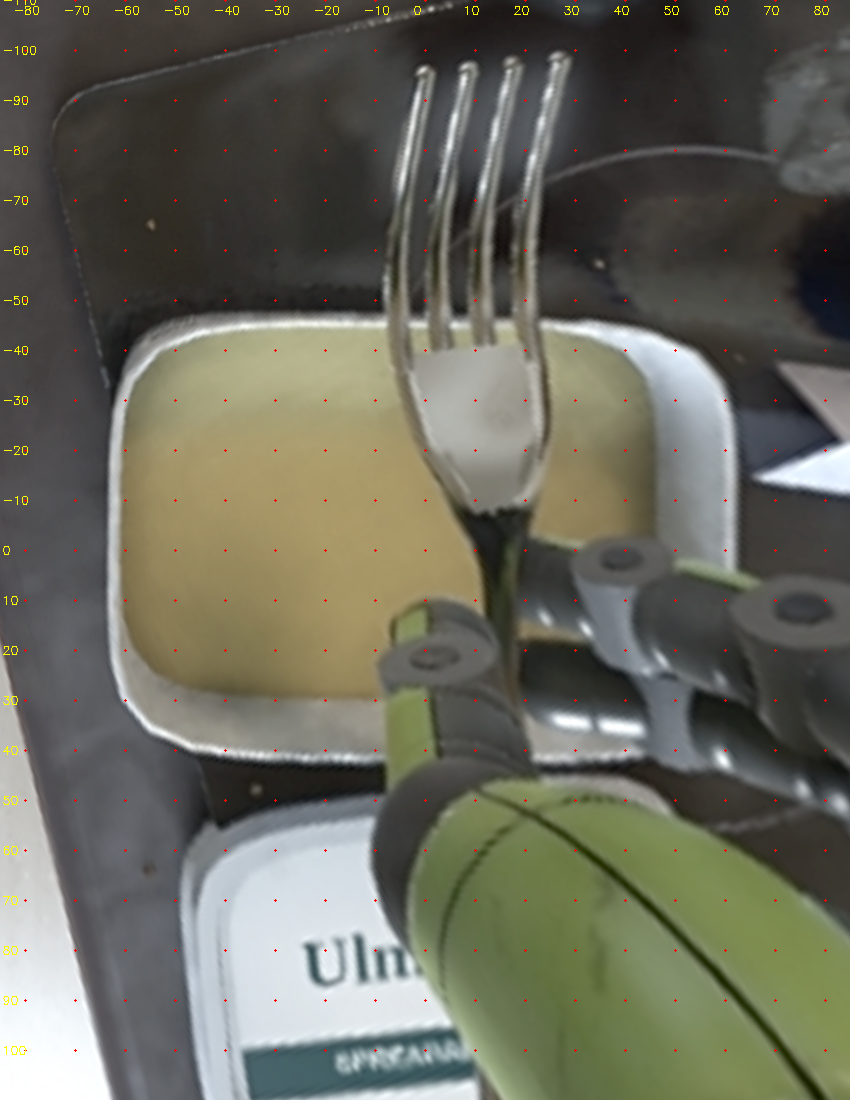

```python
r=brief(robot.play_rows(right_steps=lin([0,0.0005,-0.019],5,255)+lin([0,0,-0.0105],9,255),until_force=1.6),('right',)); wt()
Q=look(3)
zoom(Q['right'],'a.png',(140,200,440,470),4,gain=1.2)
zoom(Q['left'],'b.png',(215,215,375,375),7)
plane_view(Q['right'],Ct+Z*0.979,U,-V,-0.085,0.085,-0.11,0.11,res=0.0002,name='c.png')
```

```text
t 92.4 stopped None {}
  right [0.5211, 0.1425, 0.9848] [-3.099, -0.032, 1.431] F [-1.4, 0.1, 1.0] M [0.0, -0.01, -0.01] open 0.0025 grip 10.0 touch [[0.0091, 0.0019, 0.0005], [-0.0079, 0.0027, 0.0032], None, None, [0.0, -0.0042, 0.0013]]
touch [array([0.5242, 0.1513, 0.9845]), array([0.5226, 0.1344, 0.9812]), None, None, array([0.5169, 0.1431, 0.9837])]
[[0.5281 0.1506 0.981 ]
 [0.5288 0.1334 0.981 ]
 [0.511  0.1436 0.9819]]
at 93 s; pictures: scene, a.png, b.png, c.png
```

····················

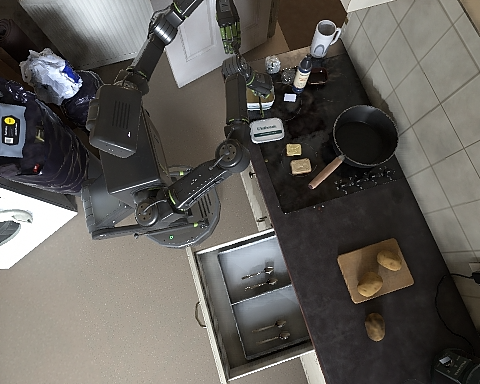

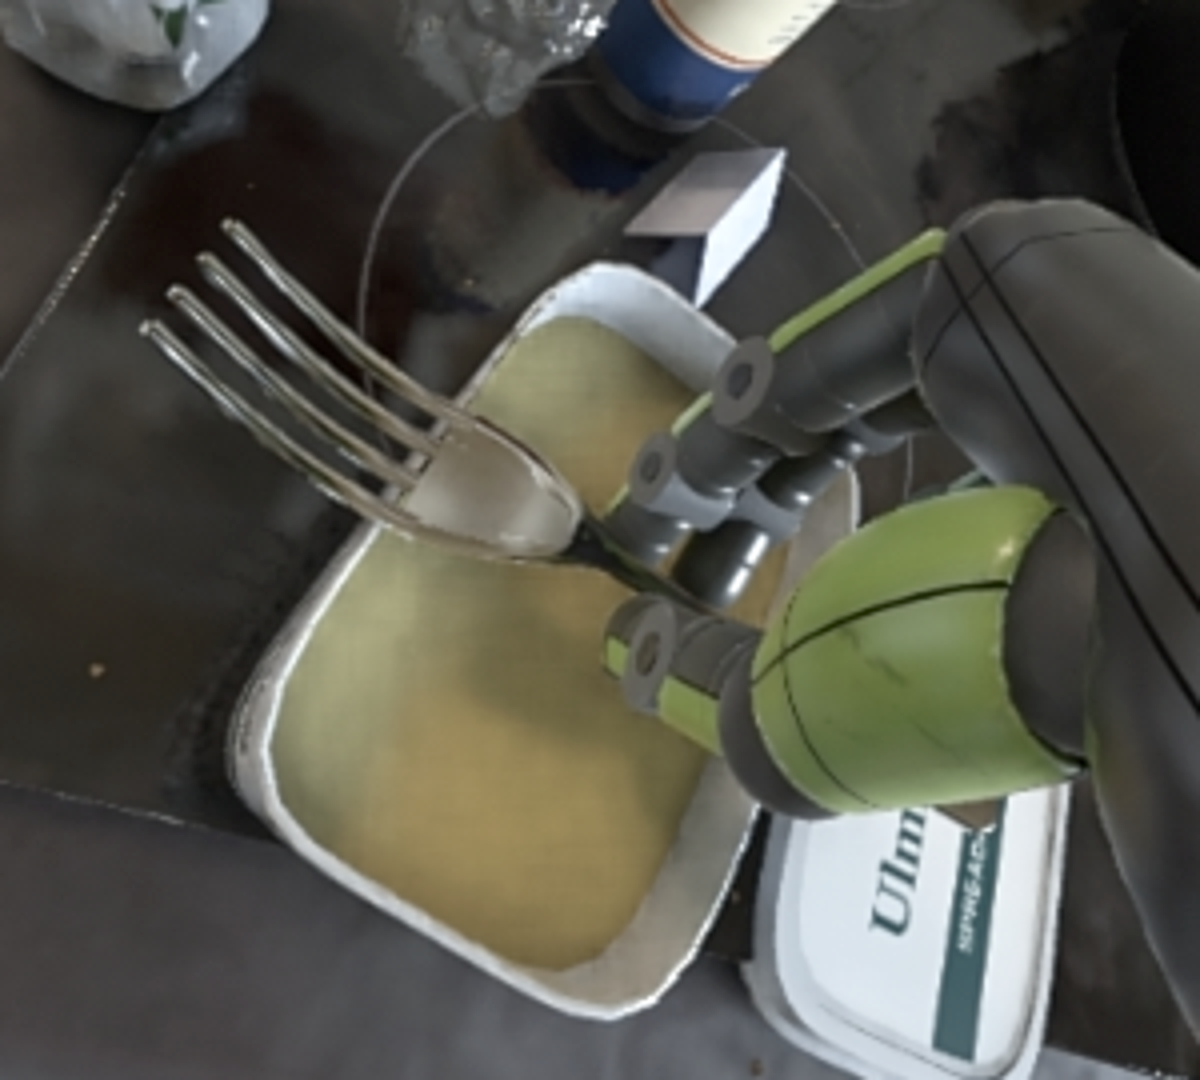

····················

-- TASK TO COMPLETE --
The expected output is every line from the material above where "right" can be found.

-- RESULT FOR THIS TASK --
r=brief(robot.play_rows(right_steps=lin([0,0.0005,-0.019],5,255)+lin([0,0,-0.0105],9,255),until_force=1.6),('right',)); wt()
zoom(Q['right'],'a.png',(140,200,440,470),4,gain=1.2)
plane_view(Q['right'],Ct+Z*0.979,U,-V,-0.085,0.085,-0.11,0.11,res=0.0002,name='c.png')
  right [0.5211, 0.1425, 0.9848] [-3.099, -0.032, 1.431] F [-1.4, 0.1, 1.0] M [0.0, -0.01, -0.01] open 0.0025 grip 10.0 touch [[0.0091, 0.0019, 0.0005], [-0.0079, 0.0027, 0.0032], None, None, [0.0, -0.0042, 0.0013]]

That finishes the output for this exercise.